Ricoveri ospedali cagliaritani, Marchi:”Ognuno faccia il suo mestiere”

L’intervento di Marcello Roberto Marchi 

di Marcello Roberto Marchi

“Non ho niente da eccepire sulle urgenze dei ricoveri ospedalieri nei confronti di chiunque ne abbia bisogno ma, sono questioni che, in tutta la loro libera coscienza professionale e umana, sono state sempre, e credo lo saranno  anche domani, dei medici che lavorano in Sardegna e in Italia. Che la medicina sia rimasta l’unica cosa di ” sinistra ” in Italia, è uno dei tanti luoghi comuni che hanno infarcito la nota pubblicata ieri in queste pagine, a firma del “Capo Scout e insegnante di matematica “Maria Paola Loy . La professoressa Loy continui pura a fare la Capo Scout e l’insegnante di matematica, lascia stare la medicina a chi svolge con merito e competenza questa professione.

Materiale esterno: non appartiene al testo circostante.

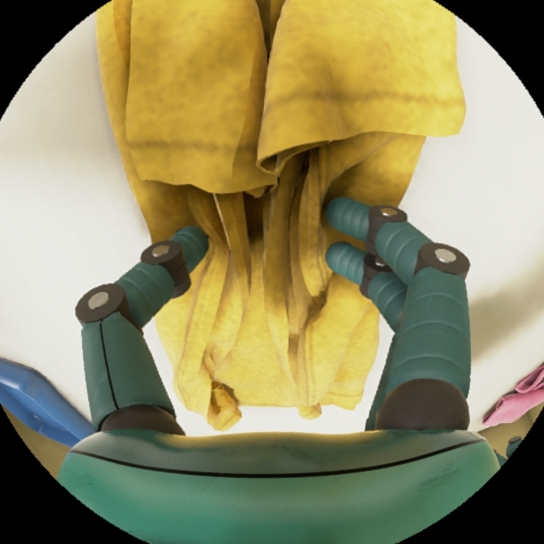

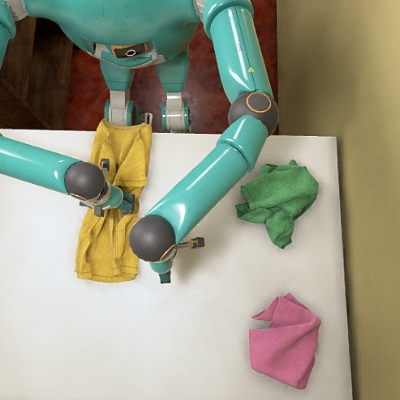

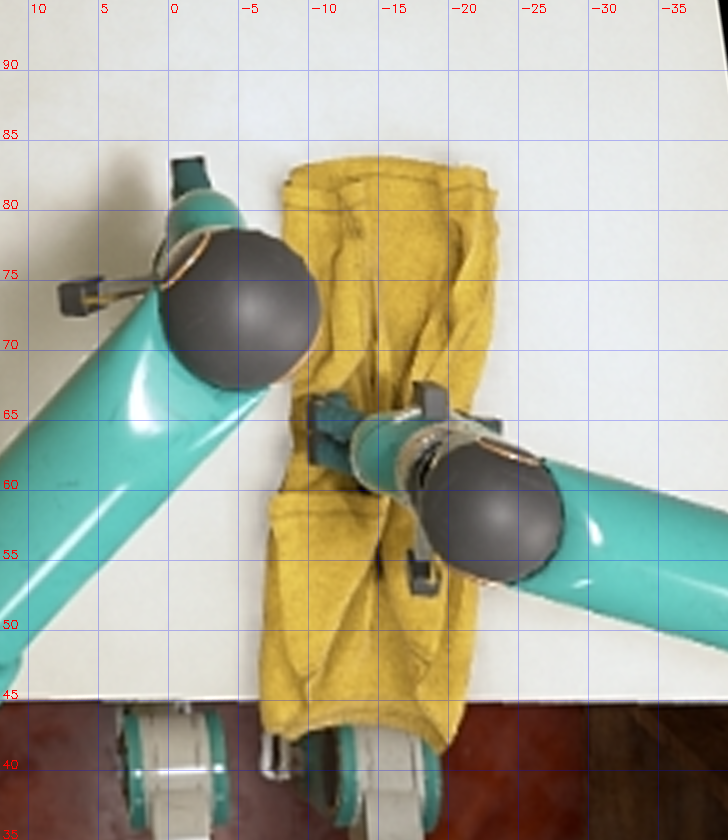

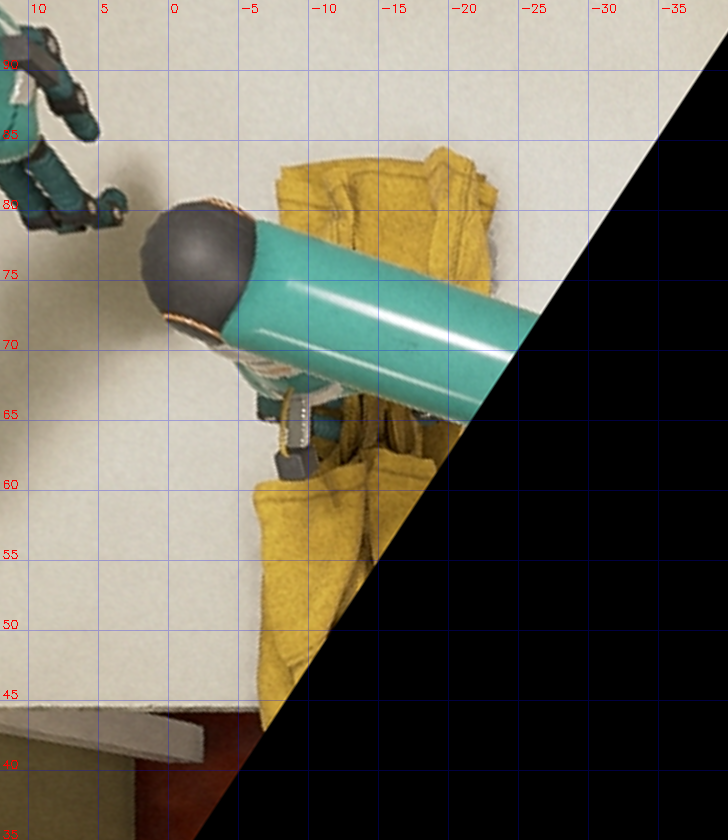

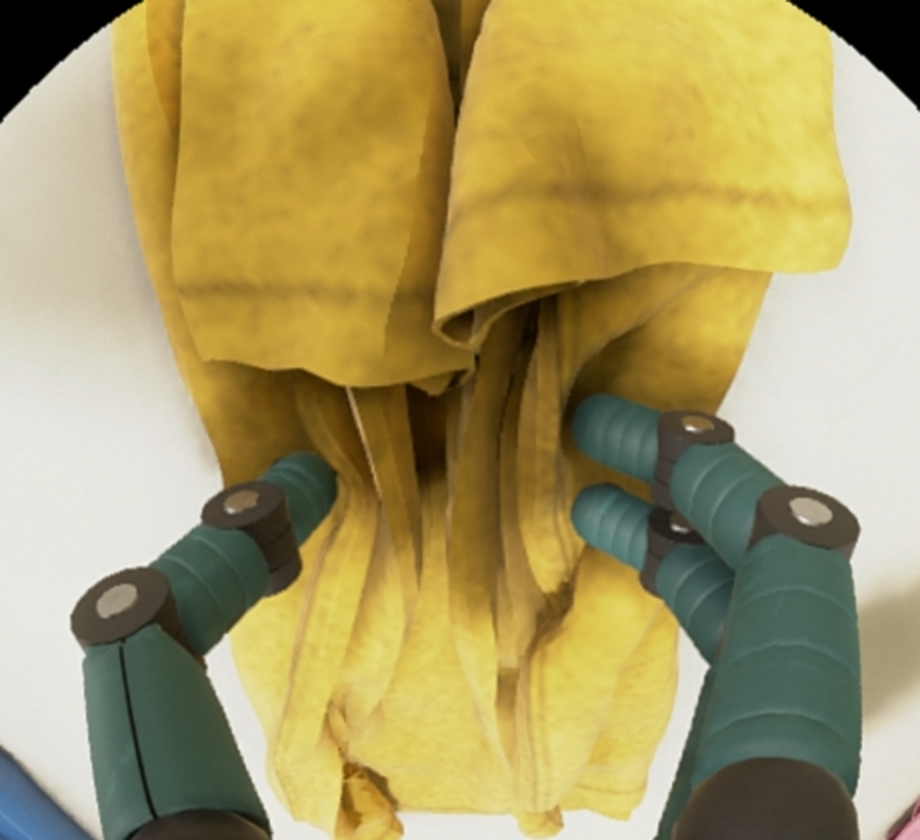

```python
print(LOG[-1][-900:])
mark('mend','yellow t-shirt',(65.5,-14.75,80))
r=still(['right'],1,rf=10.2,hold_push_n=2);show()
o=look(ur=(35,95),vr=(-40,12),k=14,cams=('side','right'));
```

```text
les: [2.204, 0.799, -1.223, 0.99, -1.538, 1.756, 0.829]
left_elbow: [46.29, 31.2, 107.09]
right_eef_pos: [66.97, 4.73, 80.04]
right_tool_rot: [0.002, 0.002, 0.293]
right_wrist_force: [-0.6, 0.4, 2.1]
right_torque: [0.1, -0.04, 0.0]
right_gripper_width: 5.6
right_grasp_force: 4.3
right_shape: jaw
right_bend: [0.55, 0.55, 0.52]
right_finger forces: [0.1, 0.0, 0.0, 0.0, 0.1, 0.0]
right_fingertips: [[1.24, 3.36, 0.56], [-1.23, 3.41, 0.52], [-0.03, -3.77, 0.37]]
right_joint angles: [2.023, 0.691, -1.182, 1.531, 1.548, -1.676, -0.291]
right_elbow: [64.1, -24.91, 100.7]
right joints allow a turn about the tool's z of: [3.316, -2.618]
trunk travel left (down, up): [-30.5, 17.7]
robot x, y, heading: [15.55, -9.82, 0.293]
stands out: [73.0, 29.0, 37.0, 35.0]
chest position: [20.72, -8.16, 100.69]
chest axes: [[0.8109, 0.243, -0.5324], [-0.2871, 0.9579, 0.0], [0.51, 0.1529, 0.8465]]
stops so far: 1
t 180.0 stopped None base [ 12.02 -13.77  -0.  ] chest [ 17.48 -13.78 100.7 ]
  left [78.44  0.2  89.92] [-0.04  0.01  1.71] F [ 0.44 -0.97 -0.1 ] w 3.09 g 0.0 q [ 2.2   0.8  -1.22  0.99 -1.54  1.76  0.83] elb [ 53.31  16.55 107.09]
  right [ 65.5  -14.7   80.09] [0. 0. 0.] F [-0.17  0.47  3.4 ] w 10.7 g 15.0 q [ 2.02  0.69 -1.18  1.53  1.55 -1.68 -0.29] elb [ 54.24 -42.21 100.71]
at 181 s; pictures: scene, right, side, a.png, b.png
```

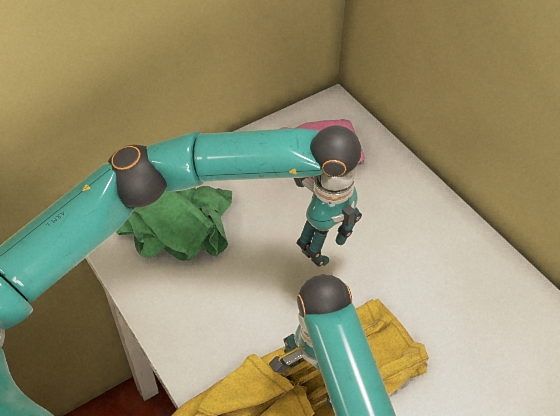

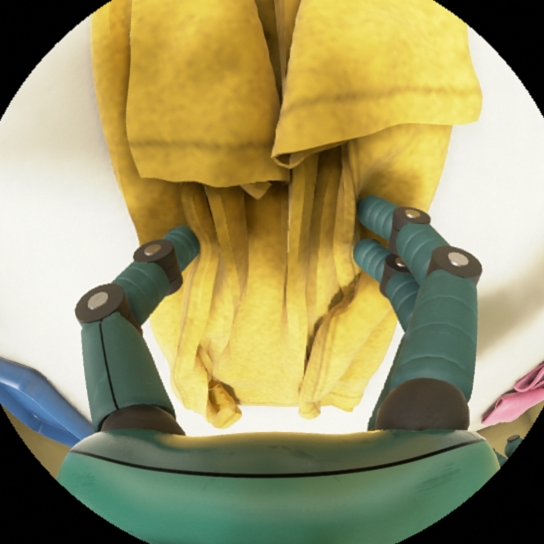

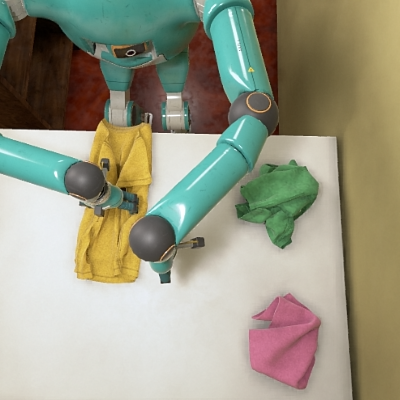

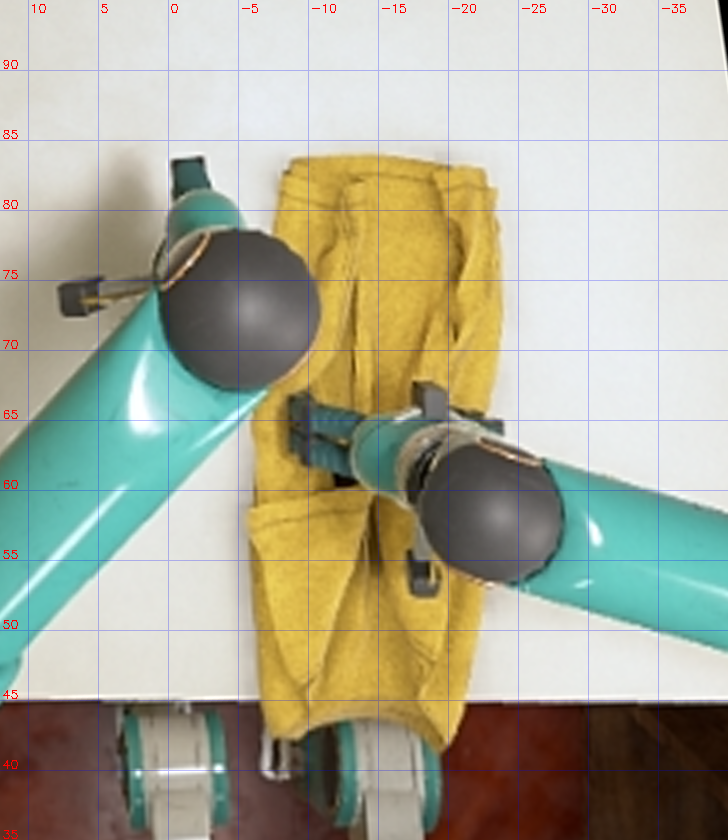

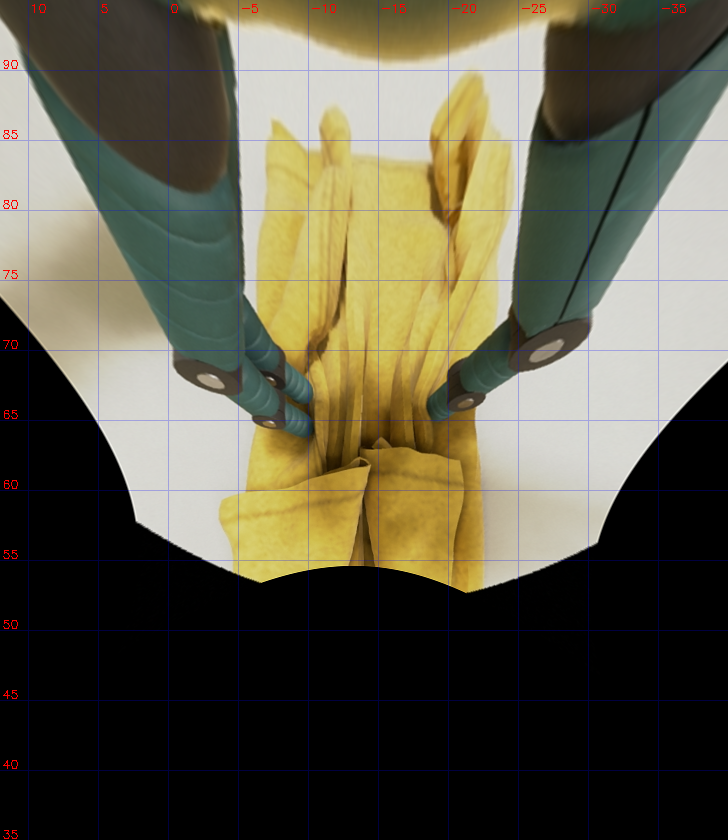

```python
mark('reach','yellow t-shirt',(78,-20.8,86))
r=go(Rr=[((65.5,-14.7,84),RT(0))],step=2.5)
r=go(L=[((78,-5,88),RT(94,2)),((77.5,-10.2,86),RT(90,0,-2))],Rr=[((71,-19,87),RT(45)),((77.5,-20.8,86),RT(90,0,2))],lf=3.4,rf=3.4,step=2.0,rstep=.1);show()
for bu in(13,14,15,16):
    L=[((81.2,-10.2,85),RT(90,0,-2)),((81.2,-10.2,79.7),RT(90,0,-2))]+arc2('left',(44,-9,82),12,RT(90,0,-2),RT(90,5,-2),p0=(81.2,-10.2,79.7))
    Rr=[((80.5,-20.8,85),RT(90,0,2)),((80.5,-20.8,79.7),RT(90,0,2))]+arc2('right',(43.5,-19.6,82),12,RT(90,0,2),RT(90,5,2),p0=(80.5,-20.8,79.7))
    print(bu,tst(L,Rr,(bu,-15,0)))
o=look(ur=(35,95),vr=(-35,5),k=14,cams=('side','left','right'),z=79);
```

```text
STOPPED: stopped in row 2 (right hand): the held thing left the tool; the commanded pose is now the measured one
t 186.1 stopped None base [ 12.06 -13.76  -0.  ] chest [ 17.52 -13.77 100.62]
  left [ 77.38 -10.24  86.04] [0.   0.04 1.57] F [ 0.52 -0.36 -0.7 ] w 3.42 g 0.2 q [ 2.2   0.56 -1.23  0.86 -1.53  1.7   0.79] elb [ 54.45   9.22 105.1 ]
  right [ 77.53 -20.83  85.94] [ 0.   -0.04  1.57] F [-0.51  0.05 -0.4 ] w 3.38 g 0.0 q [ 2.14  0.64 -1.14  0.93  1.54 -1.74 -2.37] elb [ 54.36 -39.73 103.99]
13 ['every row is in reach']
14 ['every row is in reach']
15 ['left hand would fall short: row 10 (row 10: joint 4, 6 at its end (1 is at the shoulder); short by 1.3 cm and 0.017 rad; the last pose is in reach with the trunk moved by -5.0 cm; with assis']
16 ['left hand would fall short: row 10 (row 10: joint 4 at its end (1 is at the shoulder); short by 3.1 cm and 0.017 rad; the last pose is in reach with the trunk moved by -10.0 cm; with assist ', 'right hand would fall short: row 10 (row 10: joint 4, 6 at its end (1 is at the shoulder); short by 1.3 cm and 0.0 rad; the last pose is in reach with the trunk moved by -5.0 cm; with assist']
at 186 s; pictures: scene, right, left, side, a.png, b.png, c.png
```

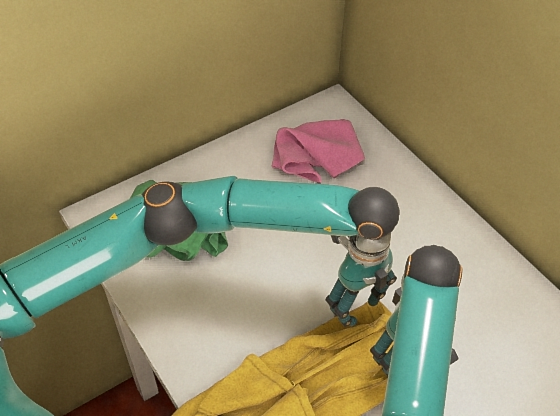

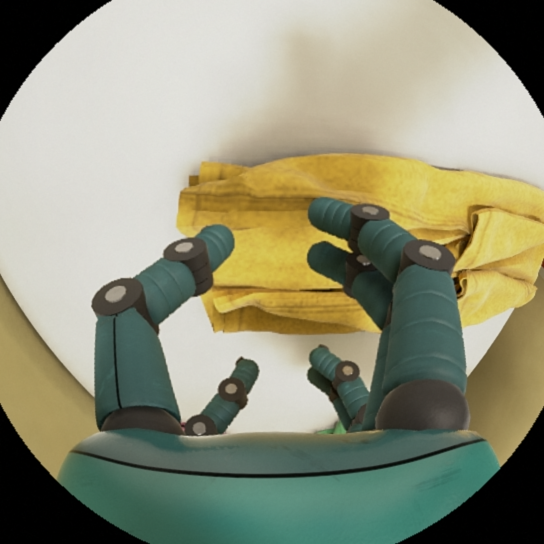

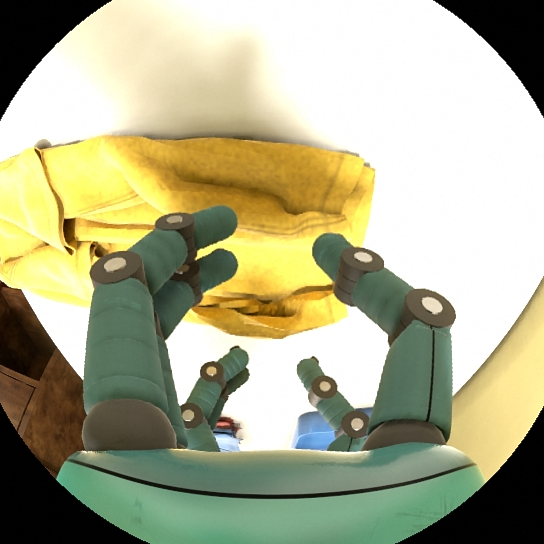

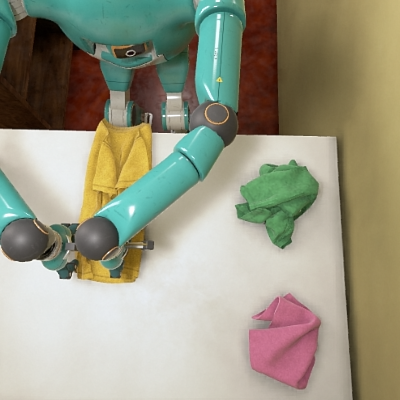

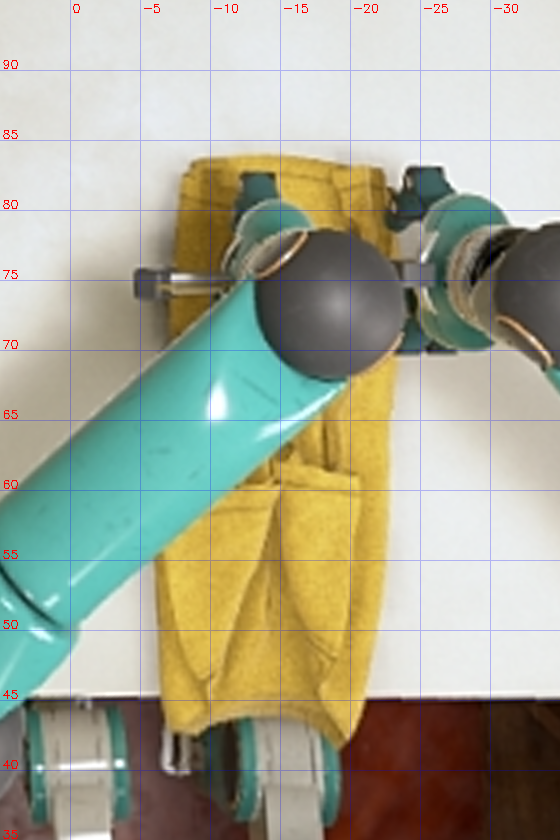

Che la Circolare di cui si parla, sottoscrivendo, come io credo sia giusto e doveroso,  le denunce e le proteste di chi ha portato alla luce una tale disposizione , si sia dimostrata  inopportuna e  contraria al rispetto dovuto nei confronti sia degli ammalati sia dei medici, è evidente e   non trova alcuna giustificazione plausibile, se non quella di un inusitato zelo burocratico. La professoressa Loy, nell’affermare che i ricoveri programmati possono essere  tranquillamente rinviati e che i pazienti in dimissione possono essere altrettanto tranquillamente dimessi, non si è trovata evidentemente, e glielo auguro di cuore di non trovarsi mai in una tale condizione. Io,purtroppo, ho avuto una tale esperienza sulla mia pelle e posso parlarne con dovizia di particolari, non certo in questa sede . Posso in paticolare dire che gli interventi programmati, spesso  concordati  tra diversi apparati del sistema ospedalierio regionale e nazionale, non possono essere facilmente rinviati,  così come non sempre un paziente in dimissione è effettivamente dimissibile, tenuto conto dello stato reale di salute e di eventuali emergenze che potrebbero manifestarsi all’ultimo momento. Colgo da ultimo il consiglio che la Professoressa Loy rivolge con supponenza ai suoi interlocutori : sia più modesta e si dedichi alla matematica e agli scout, lasci la medicina a chi se ne intende e la pratica per professione, pensando veramente e in maniera esclusiva agli ammalati, non certo p che l’unica medicina serie possa essere quella di ” sinistra”, come Lei con giudizio ingeneroso l’ha  etichettata”.